Malgré la forte demande, « EDM n’a pas intérêt à raccorder de nouveaux clients, parce que le prix de vente moyen de l’électricité est inférieur à son coût de production ». Chaque nouveau client est donc un trou de plus ajouté au déficit. Cependant, les pertes d’EDM augmentant, il faut s’interroger. Ce prix de revient est-il optimisé ? La plus grande part de l’énergie produite est thermique. Elle fonctionne à partir de carburant que nous importons et dont nous ne maîtrisons pas le prix. Le second problème est la mauvaise gestion d’EDM. « Il faut donc assainir et bien gérer le peu que nous avons », suggère-t-il. Le vol de carburant dénoncé est réel, poursuit-il. Le fait que beaucoup de travailleurs ont leurs propres sociétés qui sous-traitent des marchés est aussi une réalité, tout comme les surfacturations et bien d’autres choses. Des sociétés qui n’ont aucune expertise et se voient attribuer des marchés sur des fausses bases. Tout cela mis bout à bout ne peut qu’augmenter les charges. S’agissant du personnel, il doit aussi être optimisé, avec les compétences nécessaires. À EDM, il faut réduire les pertes techniques et commerciales. Parmi les mesures urgentes, il faut aussi envisager de contrôler la consommation afin d’éviter le gaspillage énergétique et réduire les pertes auprès des gros consommateurs, en mettant en place des « systèmes automatisés au lieu d’investir un milliard pour augmenter la capacité et réduire les gaspillages en investissant la moitié de cette somme », par exemple.

De janvier à septembre 2023, l’État assure avoir subventionné la société EDM à hauteur de 106 milliards, pour payer notamment ses fournisseurs. Il a également reconstitué son capital pour 146 milliards. Mais EDM est confrontée à des difficultés d’investissement dans ses installations de production, de transport et de distribution. La société, endettée et déficitaire, n’arrive pas non plus à s’autofinancer. Ses coûts de production d’énergie se situent entre 140 et 160 francs CFA le kWh, alors qu’elle le vend aux populations 90 francs CFA en moyenne. En février dernier, trois ministres, Abdoulaye Maïga, Alousséni Sanou et Lamine Seydou Traoré (alors ministre de l’Énergie) avaient été mobilisés par le gouvernement lors du Salon des investisseurs pour l’Énergie au Mali (SIEMA 2023), dans l’optique de plaider auprès des partenaires pour débloquer près de 600 milliards de francs CFA pour le Plan de Développement du sous-secteur de l’Électricité sur la période 2022 – 2026. L’activité de deux jours, qui a réuni plus de 200 participants, n’a finalement réussi à récolter que 50 milliards.

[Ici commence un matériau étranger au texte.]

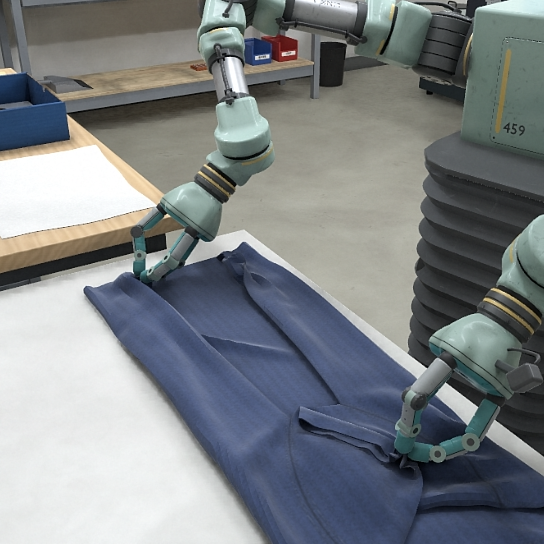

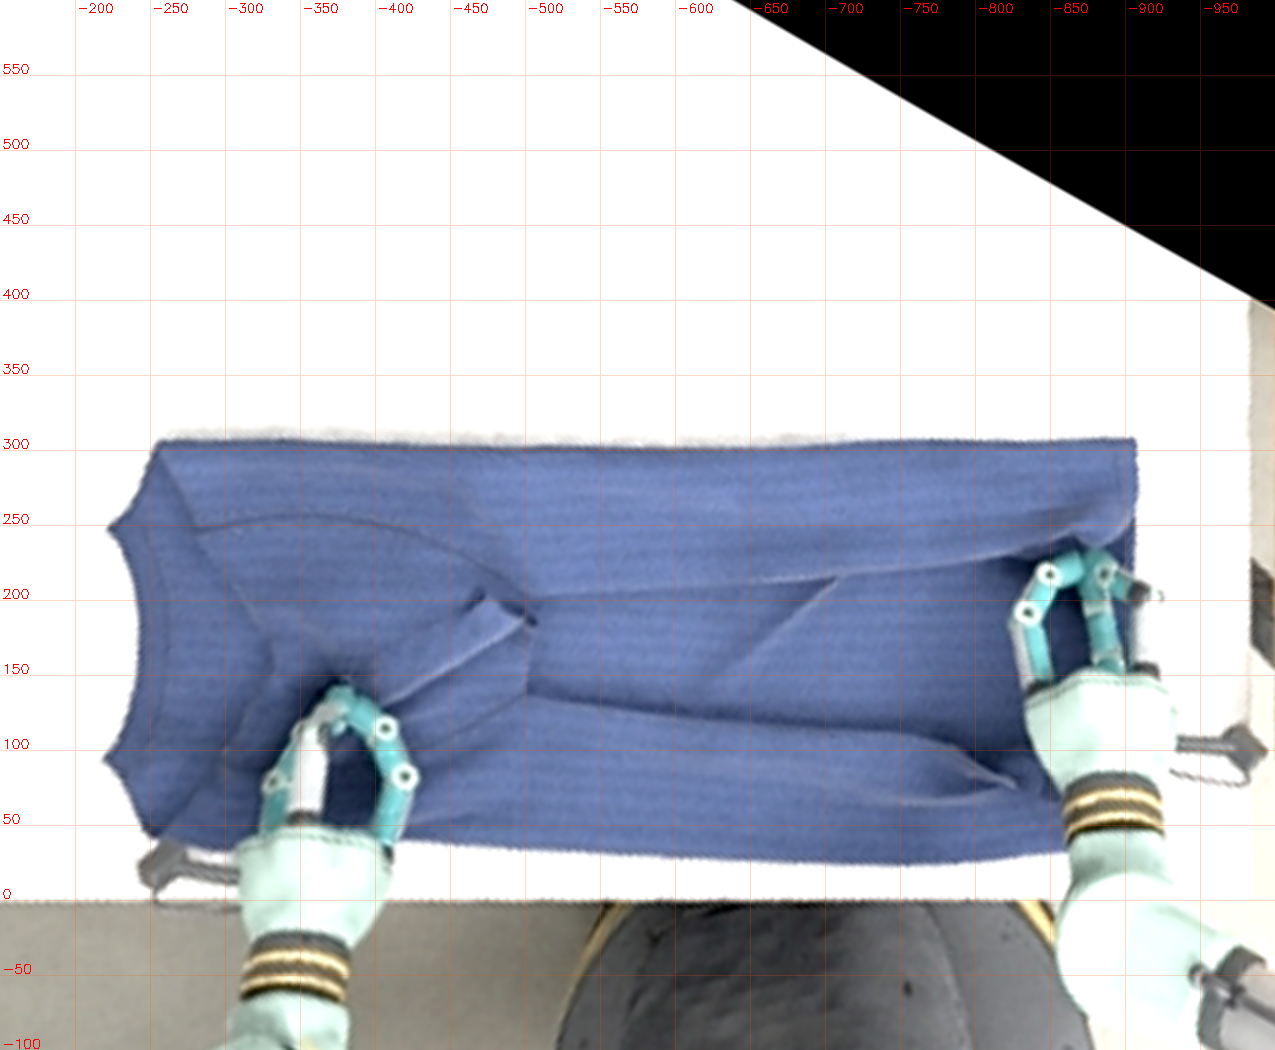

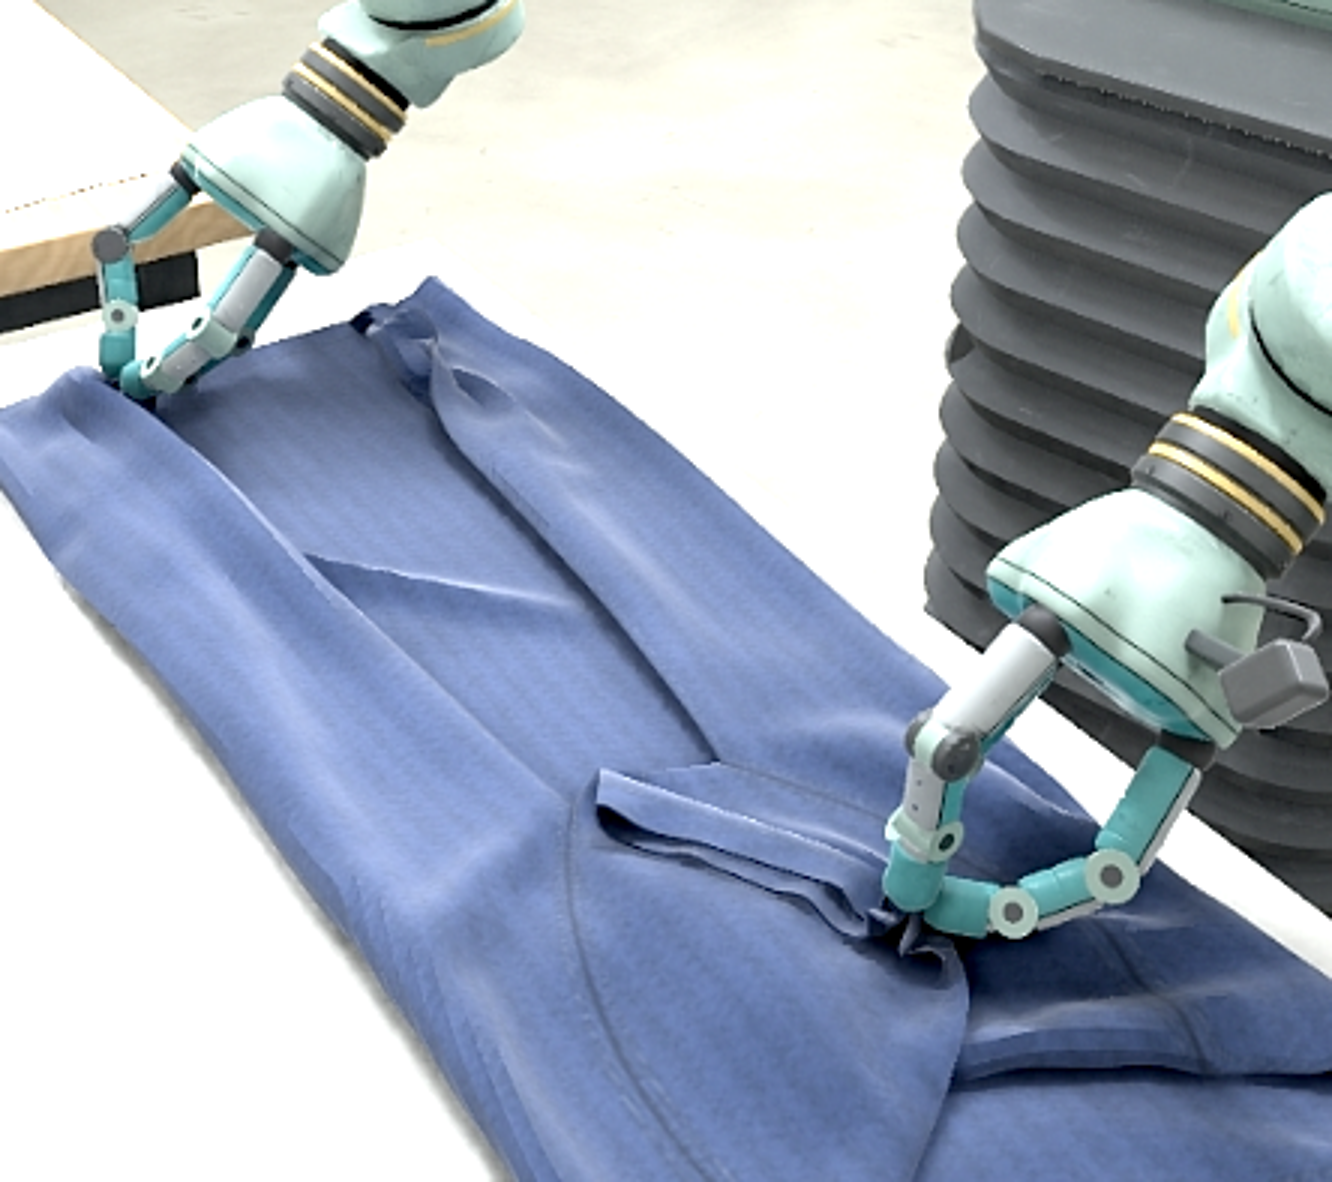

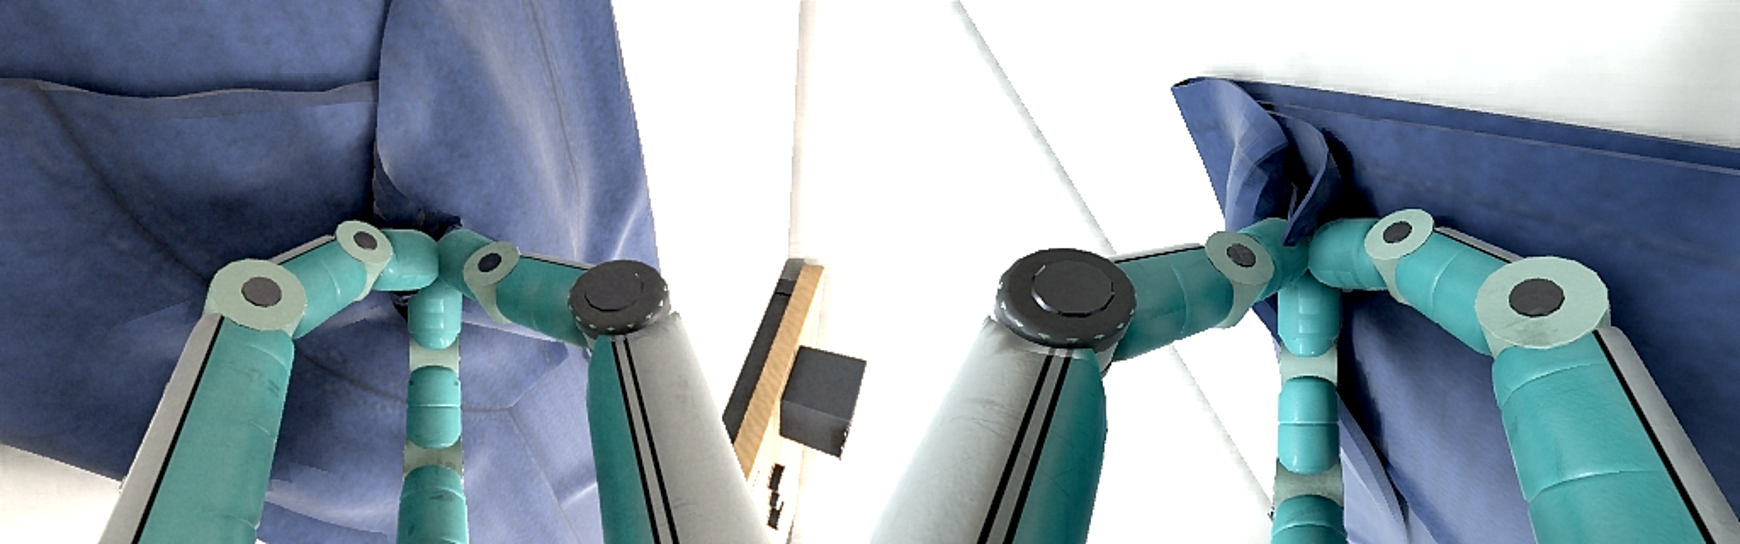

Aujourd’hui, si les autorités promettent moins de délestages, espérant qu’il n’y aura plus de ruptures dans la fourniture de carburant, elles invitent à la patience, car l’amélioration promise n’est pas encore au rendez-vous. Dans la capitale, la grogne monte, même si ses formes ne se dessinent pour l’heure pour la plupart que sur les réseaux sociaux.